But before that, um......dragonoid??? How about holding on reading this? Sensitive thy art, due to um....the "crush" thing...y'know??? Very very very sensitive. Sensitive because you love me, and care very deeply about my opinion of you. This is ***not*** a personal attack..., that which I am about to say. This post is bout me. Yea, my own fears and worries....... . Stuff I have spoken of for years.
I spent the day happily meditating to yesterday's recording, and my theme to Dawny Dawn *^_^*. Rainbow toned energy waves of love, hope, and cosmic energy pulsed from me through the day. I spent a bit of the afternoon preparing bedroom II of III for the leather couch with a bed inside it, or the leather mini couch (in case I have an overnight visitor someday)..... . After a hour or so of bedroom prep....I decided to rest and go watch The Silverhawks on my Wii U.
Well, an ***intense*** drowsiness came over me by the time it got dark....O_O..... .

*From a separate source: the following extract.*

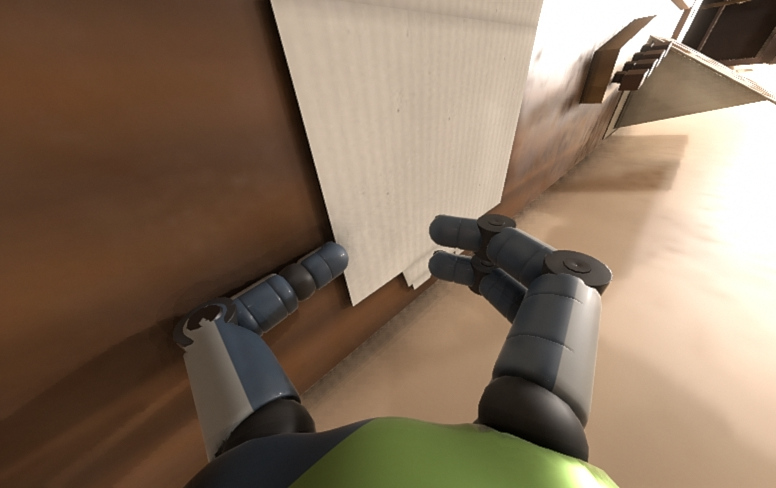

(*Gulps*). I knew I was in for it as I was lying on my back after shutting down my Wii U...... . (*Laughs*)..... . Some (*facepalms*) vision scene or (???) event....took over my senses, whereby I (!!!!???!!!!) noted giggling (what the what?) and ecstatic dragonoid (!?!) playfully chasing me through a *gorgeous* and flowery mountain meadow environment (!!!??!!!). Yea, and (*gulps*) all dressed up in a blouse, and a pretty and flowy white skirt with floral designs O_O....... . My chaser was giddy, and happy, giddy and happy with love and mirth O_O........like an innocent child who has fallen deeply in love (*blinks*)... . After somehow (*coughs*) noting the soft meadow ground, and noting dragonoid (!?!) gazing deeply and lovingly at my eyes, ***this*** *place*** ***here*** went ***fluid***...... . I felt an embrace around me (*blinks*)...(*gulps*).... .
Ok, it is all me from here....... . Everything in this post from here on, is about ***me***. No personal attacks intended....... .
Just before and as things went ***really*** fluid, I ***detected*** at a power that made my hair stand up..... . Some point.....I even heard a "scratching" noise at my house door..., and I felt sincere dread (!!!!???!!!!) for some reason.... . My gemstone barrier held up though (*feels my fingernails glowing in shock*), that, and / or I noted whatever force I detected......did not want a head-on confrontation....... .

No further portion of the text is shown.